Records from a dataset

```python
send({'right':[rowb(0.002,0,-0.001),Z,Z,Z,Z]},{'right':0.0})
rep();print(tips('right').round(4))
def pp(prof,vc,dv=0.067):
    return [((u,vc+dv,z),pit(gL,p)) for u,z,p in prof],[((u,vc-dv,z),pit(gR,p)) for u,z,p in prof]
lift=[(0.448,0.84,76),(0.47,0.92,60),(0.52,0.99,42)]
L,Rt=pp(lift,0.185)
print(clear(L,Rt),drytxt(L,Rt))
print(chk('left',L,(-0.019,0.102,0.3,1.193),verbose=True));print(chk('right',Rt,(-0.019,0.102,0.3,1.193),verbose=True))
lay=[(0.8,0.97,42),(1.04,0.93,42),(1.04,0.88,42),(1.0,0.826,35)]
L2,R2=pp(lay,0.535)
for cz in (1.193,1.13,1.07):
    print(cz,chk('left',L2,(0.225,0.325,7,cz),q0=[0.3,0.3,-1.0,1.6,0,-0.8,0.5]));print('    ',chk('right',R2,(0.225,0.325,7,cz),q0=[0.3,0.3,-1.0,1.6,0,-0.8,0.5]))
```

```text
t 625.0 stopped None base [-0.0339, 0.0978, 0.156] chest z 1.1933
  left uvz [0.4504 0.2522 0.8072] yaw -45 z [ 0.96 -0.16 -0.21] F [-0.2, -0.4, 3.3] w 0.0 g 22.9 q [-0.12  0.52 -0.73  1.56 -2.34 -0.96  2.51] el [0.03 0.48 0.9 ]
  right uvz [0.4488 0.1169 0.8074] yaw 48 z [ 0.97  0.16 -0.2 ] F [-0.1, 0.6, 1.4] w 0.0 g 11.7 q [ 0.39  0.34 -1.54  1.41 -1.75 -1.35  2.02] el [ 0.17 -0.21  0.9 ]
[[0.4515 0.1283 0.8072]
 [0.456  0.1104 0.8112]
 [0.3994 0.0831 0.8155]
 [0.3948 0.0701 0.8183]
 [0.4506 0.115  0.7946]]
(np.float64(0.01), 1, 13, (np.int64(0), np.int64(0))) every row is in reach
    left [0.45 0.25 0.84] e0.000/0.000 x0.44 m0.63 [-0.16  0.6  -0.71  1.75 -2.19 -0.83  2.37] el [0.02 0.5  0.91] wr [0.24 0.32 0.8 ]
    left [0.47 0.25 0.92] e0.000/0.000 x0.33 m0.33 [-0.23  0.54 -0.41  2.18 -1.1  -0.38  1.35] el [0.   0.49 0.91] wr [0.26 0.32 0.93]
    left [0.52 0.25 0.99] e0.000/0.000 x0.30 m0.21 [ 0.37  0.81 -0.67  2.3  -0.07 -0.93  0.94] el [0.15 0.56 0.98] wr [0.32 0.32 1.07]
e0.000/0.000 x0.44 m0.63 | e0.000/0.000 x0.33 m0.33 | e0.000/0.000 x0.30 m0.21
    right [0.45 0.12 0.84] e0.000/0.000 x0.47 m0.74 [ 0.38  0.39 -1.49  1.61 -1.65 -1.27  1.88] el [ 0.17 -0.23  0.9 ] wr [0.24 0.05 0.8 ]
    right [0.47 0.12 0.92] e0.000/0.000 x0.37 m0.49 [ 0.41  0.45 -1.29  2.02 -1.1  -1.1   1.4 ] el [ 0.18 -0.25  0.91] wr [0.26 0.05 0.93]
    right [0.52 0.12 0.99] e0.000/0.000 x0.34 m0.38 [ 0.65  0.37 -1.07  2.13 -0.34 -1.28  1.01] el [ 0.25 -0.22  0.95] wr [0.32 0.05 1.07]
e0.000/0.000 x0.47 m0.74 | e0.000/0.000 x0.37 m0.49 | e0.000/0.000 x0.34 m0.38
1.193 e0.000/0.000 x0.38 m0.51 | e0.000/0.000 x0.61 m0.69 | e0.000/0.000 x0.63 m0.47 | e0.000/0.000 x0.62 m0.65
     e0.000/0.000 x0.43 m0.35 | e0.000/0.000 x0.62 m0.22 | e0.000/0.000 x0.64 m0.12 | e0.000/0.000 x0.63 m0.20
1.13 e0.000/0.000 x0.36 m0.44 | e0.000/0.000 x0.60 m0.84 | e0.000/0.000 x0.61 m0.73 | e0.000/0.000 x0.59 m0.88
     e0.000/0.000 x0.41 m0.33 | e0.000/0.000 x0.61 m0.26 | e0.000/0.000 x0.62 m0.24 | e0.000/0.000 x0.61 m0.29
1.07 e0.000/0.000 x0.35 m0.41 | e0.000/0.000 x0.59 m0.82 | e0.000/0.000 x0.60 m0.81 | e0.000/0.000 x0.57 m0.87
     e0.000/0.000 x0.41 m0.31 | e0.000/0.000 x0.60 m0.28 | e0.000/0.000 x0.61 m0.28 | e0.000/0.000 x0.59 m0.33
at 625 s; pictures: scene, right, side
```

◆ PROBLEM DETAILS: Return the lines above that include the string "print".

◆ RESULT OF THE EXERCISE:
rep();print(tips('right').round(4))
print(clear(L,Rt),drytxt(L,Rt))
print(chk('left',L,(-0.019,0.102,0.3,1.193),verbose=True));print(chk('right',Rt,(-0.019,0.102,0.3,1.193),verbose=True))
    print(cz,chk('left',L2,(0.225,0.325,7,cz),q0=[0.3,0.3,-1.0,1.6,0,-0.8,0.5]));print('    ',chk('right',R2,(0.225,0.325,7,cz),q0=[0.3,0.3,-1.0,1.6,0,-0.8,0.5]))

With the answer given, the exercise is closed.